On March 16, 1962, Columbia Records released an album by a young up-and-coming folk singer named Bob Dylan. You might have heard of him. The self-titled record is…OK, I guess? Dylan, then 21 years old, sounds unsure of what to do with his peculiar voice, and it’s more of a cover album than a showcase of his impressive song writing talents (he would pen “Tomorrow Is a Long Time” later in the year). Of the record’s 13 songs, only two are originals: “Talkin’ New York” and “Song to Woody,” an ode to Dylan’s idol, Woody Guthrie. Bob Dylan was reissued in 2010 and enough bootlegs have come from this era that we don’t need any unreleased material. To celebrate 50 years in the business, Dylan should end his Never Ending tour and play a series of acoustic shows in New York at his old stomping grounds, like Town Hall and Café Wha? If it’s good enough for Van Halen, it’s good enough for Dylan.
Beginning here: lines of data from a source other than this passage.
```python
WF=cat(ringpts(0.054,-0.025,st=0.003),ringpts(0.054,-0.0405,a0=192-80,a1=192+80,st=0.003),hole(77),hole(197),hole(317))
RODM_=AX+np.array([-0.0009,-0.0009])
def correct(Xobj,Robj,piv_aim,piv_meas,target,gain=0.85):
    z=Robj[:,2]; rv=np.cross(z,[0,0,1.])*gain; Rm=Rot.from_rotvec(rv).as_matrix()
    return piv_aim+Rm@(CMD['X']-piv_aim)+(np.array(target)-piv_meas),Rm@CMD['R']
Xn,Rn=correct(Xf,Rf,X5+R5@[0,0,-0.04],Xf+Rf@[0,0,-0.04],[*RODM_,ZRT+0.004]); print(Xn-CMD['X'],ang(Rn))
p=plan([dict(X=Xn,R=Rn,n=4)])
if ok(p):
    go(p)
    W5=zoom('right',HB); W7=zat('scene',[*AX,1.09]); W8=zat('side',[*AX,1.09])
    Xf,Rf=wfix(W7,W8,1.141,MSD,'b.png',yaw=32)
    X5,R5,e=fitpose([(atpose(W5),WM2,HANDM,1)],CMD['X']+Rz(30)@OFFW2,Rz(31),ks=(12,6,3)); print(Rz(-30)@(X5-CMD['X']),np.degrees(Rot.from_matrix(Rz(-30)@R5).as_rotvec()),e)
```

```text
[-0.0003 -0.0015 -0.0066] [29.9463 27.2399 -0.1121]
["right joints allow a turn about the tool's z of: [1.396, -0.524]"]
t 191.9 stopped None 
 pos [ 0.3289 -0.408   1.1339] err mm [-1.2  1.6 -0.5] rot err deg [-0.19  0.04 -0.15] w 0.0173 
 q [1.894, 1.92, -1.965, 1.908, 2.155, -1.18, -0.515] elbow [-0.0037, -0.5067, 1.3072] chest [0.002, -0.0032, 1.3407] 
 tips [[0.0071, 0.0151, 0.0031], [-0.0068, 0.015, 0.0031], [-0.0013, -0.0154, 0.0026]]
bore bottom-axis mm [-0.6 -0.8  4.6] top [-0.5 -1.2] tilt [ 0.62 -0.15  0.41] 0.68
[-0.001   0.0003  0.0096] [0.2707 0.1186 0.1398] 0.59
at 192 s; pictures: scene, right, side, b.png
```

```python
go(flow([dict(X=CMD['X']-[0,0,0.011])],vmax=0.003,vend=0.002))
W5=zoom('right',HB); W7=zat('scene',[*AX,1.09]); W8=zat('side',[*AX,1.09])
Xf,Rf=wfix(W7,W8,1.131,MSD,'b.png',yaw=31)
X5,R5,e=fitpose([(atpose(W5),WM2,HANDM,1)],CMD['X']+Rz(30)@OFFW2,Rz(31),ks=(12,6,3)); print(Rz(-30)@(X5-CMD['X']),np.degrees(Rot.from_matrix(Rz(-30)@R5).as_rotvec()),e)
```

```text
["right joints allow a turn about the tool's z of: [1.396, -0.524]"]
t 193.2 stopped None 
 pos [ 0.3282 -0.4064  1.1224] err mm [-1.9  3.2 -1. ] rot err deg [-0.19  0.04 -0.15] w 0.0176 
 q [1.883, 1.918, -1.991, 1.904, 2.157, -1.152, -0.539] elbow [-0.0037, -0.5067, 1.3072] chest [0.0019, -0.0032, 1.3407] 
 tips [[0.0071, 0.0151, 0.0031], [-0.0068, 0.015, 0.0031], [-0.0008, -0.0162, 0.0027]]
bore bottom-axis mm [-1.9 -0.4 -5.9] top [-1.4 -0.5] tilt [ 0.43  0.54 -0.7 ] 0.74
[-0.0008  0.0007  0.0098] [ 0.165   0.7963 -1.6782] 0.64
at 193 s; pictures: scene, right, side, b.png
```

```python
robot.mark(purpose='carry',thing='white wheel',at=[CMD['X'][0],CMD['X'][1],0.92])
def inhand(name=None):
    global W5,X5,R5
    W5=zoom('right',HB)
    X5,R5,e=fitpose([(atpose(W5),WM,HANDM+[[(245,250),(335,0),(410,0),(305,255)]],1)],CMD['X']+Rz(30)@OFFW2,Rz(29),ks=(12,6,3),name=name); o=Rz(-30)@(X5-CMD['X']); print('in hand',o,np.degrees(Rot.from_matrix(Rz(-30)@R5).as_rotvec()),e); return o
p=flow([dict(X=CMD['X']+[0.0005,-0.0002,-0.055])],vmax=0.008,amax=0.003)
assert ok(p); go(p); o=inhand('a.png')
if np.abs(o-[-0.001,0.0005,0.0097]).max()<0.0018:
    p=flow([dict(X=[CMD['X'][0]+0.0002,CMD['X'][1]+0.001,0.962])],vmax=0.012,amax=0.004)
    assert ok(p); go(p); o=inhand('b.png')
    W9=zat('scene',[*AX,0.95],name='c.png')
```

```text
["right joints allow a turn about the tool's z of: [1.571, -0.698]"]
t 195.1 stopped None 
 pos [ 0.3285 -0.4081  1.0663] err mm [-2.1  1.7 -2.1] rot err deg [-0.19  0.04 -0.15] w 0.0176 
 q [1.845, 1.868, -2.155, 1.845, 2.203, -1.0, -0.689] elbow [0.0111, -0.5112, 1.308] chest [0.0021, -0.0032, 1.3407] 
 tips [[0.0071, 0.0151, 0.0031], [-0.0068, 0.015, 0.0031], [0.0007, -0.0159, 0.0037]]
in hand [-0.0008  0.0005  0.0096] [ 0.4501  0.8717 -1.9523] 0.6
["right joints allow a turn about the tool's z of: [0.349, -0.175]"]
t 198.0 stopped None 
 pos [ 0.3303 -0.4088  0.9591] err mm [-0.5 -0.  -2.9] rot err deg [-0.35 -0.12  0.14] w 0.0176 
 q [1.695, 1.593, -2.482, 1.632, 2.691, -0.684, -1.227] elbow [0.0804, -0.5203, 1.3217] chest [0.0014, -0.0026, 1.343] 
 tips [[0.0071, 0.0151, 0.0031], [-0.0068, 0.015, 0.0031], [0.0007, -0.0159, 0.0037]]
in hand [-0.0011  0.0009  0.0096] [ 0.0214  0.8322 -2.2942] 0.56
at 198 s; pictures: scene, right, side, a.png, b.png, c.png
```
It was a year largely dominated by psychedelica (hi, Sgt. Pepper’s), but one of 1967’s best releases is the understated Something Else by the Kinks by the Kinks. The title would be annoying if the songs weren’t so fantastic; two of the band’s greatest tracks bookend the album, “David Watts” and “Waterloo Sunset” (which Robert Christgau once called the “most beautiful song in the English language”), and “Love Me ‘Til the Sun Shines,” “Death of a Clown,” and “Harry Rag” aren’t exactly throwaways. Ray and Dave Davies have been talking about reuniting for years – in 2012, make it finally come true, mostly because I don’t want to live a life where I’ve never heard “Waterloo Sunset” played live.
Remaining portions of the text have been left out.